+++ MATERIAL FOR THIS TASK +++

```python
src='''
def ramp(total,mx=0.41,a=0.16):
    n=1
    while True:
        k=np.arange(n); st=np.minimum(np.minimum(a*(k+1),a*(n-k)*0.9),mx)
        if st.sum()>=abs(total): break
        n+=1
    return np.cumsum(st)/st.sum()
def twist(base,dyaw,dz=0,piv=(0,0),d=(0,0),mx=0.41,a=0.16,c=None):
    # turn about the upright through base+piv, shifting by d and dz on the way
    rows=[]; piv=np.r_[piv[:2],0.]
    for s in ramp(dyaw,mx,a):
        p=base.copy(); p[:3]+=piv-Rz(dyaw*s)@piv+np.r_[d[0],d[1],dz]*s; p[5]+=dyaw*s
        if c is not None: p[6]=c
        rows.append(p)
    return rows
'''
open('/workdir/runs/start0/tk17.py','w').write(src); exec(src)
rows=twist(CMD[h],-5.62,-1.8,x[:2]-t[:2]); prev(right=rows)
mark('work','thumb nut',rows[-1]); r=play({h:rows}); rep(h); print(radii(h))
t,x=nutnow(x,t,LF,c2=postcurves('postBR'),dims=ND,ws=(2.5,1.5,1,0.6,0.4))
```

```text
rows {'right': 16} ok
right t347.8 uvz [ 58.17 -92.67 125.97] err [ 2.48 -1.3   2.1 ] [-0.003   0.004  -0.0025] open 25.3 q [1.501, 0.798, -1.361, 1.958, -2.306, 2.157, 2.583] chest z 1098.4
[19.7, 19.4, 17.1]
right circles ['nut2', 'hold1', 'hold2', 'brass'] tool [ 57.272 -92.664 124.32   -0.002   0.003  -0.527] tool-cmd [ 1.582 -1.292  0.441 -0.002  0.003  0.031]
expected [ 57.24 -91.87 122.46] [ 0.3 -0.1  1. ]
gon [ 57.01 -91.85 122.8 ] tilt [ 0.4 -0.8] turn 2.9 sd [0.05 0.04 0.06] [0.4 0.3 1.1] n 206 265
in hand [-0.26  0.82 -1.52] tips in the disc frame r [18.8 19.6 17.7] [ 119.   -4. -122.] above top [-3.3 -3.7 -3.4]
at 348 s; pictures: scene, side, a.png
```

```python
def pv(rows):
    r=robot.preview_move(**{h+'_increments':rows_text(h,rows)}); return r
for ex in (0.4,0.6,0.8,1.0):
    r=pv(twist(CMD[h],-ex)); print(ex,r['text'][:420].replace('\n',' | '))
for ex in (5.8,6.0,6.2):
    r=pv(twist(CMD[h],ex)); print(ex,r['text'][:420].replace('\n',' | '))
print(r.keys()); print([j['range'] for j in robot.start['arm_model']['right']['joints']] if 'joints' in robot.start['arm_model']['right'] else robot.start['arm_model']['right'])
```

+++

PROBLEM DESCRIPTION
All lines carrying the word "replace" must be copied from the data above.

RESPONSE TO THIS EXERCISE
    r=pv(twist(CMD[h],-ex)); print(ex,r['text'][:420].replace('\n',' | '))
    r=pv(twist(CMD[h],ex)); print(ex,r['text'][:420].replace('\n',' | '))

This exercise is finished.